Every system I've looked at has XP Home version loaded on it and minimal software bundles. I've noticed that every system I looked at so far, whether it is a Compaq, Hp or Sony shows the physical hard drive to be less than what actually stated as the size of the hard drive. In example: an HP system that says it has a 100 gig drive shows the physical size of drive to be 88gig. An 80 gig drive system shows 68 gig and a system that says its 120 gig is actually 105 gig. I asked salespeople about this an I was told that when the hard drive is formatted it loses that much space. That seems to be a little wierd. I would figure that if you purchase a system that says 100 gig, you should see a 100 gig physical drive. Any explanation to this mystery?

It is a little wierd I know. But here is why: Manufacturers represetn kilobytes, megabytes and gigabytes by multiples of 1000 instead of how computers do with 1024. So an 80GB drive will have 80000000000 bytes, when when the computer caculates this into GB it comes up with 74.5GB (80*10^9/1024/1024/1024).
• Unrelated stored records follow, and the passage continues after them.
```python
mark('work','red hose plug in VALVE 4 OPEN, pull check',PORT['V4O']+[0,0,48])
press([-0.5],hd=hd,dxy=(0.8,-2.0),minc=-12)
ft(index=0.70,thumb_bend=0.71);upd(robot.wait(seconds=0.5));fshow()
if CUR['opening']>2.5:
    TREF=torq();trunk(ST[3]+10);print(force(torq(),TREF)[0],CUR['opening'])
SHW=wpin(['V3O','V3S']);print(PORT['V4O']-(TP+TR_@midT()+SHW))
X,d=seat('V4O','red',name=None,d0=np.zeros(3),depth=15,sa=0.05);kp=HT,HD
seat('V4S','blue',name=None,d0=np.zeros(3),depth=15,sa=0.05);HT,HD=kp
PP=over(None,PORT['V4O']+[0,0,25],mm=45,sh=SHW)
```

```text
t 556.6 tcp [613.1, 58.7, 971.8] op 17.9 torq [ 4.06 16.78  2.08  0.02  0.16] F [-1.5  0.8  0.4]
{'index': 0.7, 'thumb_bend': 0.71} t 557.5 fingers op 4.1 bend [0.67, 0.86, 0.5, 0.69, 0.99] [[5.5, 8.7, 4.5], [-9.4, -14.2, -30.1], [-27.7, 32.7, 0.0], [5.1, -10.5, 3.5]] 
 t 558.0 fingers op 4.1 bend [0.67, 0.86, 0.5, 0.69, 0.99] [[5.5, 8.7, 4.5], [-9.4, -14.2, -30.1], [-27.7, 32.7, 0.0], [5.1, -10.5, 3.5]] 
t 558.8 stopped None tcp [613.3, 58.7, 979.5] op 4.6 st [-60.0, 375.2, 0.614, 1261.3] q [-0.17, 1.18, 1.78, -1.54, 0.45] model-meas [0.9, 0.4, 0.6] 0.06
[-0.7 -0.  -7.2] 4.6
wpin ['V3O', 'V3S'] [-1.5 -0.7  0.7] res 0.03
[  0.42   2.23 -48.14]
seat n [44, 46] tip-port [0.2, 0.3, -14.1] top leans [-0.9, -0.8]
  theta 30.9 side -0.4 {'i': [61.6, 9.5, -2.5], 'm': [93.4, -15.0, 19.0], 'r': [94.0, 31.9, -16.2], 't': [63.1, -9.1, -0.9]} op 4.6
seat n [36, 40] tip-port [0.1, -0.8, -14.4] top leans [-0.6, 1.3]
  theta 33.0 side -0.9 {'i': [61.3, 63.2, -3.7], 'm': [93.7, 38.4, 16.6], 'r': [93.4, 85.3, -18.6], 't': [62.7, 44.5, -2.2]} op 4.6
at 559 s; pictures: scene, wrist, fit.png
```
So in effect you get about 93% of what you pay for based on true megabytes. Any other space missing is because of misadvertising.

Yo, if you see like a thing on the sticker on the comp that says if it has 100 gig hard drive space, when you checked on the hard drive and it showed lower then what it said, was because windows 95/98/me/xp/ and so on, need space on the hard drive that is why when you seen that it has not have the same space as what it said in the sticker or whatever was because windows was installed in it and if windows wasnt installed in it and all the other programs, the hard drive would be for example 100 out of 100 gigs, and sorry if i didnt talk right, bye

SsXTricKy360:
I don't think that's what Joe ment!
your talking about FREE SPACE
Joe ment Capacity space
and is use for info on how the HDD is formatted,
or so I was told.

This question comes up every now and then. You might check this previous post for further info:
http://computing.net/windows95/wwwboard/forum/91341.html
Manufacturers usually don't use the unformatted capacity anymore to describe their drives. But any rounding off of figures is certainly going to be in their favor.